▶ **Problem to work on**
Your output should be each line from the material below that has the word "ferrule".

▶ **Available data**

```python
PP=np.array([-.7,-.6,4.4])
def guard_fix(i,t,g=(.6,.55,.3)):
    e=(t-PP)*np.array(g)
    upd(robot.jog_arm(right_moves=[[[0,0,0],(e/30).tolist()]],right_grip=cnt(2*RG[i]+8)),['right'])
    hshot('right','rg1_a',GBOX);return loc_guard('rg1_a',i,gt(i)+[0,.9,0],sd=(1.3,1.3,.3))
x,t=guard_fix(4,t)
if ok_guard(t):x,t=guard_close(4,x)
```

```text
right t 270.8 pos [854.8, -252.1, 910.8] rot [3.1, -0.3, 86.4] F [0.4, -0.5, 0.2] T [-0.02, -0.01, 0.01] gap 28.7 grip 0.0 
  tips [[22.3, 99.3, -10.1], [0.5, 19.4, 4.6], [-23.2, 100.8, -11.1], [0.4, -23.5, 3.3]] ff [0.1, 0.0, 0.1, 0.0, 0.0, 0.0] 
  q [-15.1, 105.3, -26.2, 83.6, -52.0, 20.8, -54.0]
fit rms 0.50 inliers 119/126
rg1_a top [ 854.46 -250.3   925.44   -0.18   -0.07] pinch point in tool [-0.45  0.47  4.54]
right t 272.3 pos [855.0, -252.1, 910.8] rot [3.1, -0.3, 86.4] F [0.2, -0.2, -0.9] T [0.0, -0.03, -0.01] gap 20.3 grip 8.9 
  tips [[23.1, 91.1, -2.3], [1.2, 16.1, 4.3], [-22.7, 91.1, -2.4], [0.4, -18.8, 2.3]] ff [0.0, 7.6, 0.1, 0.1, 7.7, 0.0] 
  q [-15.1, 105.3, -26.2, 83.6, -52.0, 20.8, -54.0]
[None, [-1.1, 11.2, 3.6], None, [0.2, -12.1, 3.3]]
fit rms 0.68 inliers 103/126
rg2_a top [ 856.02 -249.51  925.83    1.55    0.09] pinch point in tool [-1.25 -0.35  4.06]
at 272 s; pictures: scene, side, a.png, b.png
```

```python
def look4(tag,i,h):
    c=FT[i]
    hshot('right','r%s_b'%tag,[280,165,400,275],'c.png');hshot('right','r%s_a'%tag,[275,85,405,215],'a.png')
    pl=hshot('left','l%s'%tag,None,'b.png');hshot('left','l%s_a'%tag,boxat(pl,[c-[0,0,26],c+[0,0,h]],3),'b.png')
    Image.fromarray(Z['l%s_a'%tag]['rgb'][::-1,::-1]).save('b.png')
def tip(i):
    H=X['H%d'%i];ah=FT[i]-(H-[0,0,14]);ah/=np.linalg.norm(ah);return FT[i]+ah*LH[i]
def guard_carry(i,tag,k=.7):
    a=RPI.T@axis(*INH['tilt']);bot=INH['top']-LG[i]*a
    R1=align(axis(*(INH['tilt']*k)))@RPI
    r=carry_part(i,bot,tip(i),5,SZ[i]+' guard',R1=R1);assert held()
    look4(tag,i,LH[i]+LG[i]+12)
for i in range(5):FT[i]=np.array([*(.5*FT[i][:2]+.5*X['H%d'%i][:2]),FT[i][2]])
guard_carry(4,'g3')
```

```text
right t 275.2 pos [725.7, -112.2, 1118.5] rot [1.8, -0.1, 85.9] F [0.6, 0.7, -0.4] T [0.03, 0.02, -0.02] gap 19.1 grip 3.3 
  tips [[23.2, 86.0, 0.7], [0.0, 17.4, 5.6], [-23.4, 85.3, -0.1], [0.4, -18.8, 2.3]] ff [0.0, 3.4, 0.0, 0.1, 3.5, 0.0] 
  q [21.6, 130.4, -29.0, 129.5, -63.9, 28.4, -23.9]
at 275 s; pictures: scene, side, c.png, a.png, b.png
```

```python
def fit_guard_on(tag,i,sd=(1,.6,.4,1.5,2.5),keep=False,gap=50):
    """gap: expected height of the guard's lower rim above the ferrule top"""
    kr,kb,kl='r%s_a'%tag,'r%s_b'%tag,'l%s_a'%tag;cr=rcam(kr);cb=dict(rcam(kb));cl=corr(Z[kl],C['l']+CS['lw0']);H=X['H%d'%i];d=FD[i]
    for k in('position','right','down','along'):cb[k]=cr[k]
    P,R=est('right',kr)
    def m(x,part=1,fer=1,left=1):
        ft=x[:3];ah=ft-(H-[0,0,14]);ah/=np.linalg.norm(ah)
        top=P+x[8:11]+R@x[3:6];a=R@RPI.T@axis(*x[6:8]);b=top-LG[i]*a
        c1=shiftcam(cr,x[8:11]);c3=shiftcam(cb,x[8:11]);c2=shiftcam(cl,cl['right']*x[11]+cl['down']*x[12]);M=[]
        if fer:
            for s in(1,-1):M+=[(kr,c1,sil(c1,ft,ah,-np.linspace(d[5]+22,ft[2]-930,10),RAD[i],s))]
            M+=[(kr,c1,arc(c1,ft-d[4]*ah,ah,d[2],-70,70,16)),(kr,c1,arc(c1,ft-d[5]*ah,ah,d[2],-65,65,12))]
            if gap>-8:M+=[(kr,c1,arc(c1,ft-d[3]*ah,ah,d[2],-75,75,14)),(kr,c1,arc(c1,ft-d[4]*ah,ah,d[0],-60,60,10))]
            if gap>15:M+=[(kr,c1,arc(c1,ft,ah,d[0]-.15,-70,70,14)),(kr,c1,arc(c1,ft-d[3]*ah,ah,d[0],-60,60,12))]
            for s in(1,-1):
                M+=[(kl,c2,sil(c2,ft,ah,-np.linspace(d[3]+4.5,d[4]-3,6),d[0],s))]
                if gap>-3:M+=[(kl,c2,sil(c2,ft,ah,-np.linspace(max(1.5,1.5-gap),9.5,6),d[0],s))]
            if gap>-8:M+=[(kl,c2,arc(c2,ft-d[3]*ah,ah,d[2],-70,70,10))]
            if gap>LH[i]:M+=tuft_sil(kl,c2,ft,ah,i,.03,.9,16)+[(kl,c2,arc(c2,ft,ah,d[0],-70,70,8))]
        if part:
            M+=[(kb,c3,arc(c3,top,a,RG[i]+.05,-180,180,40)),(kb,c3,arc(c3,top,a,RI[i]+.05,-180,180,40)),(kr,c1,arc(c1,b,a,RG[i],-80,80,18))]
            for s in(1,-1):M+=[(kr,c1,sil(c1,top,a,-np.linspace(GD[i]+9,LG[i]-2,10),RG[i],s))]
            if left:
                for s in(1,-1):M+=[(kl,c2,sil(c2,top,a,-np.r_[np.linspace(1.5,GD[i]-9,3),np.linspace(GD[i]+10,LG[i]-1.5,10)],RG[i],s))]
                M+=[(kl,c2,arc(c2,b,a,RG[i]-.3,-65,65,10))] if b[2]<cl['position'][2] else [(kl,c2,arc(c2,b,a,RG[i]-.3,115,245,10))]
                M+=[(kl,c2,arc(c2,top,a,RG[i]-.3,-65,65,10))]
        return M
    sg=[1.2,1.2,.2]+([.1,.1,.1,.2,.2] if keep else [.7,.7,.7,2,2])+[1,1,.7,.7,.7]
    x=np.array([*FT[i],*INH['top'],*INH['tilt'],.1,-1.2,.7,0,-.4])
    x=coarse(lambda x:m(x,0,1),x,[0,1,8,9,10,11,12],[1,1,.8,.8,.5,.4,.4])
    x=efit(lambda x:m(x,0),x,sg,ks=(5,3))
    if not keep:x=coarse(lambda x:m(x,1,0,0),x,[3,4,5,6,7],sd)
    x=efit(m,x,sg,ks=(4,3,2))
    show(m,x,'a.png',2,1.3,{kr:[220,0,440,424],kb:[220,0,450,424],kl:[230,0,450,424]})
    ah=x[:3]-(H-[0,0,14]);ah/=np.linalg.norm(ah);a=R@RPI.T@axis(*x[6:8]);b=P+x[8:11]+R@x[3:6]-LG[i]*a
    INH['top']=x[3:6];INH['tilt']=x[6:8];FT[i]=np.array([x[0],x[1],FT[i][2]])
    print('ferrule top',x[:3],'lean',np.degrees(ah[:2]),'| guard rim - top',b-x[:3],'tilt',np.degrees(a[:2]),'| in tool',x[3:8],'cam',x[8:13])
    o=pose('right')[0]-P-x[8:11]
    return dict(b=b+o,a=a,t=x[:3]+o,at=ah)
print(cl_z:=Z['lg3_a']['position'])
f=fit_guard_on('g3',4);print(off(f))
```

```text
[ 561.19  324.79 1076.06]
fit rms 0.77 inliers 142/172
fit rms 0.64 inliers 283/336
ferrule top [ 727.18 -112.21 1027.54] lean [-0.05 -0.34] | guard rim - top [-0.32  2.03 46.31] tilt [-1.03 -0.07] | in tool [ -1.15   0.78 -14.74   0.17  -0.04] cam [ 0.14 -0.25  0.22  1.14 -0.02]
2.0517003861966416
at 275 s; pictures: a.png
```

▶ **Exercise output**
    """gap: expected height of the guard's lower rim above the ferrule top"""
    print('ferrule top',x[:3],'lean',np.degrees(ah[:2]),'| guard rim - top',b-x[:3],'tilt',np.degrees(a[:2]),'| in tool',x[3:8],'cam',x[8:13])
ferrule top [ 727.18 -112.21 1027.54] lean [-0.05 -0.34] | guard rim - top [-0.32  2.03 46.31] tilt [-1.03 -0.07] | in tool [ -1.15   0.78 -14.74   0.17  -0.04] cam [ 0.14 -0.25  0.22  1.14 -0.02]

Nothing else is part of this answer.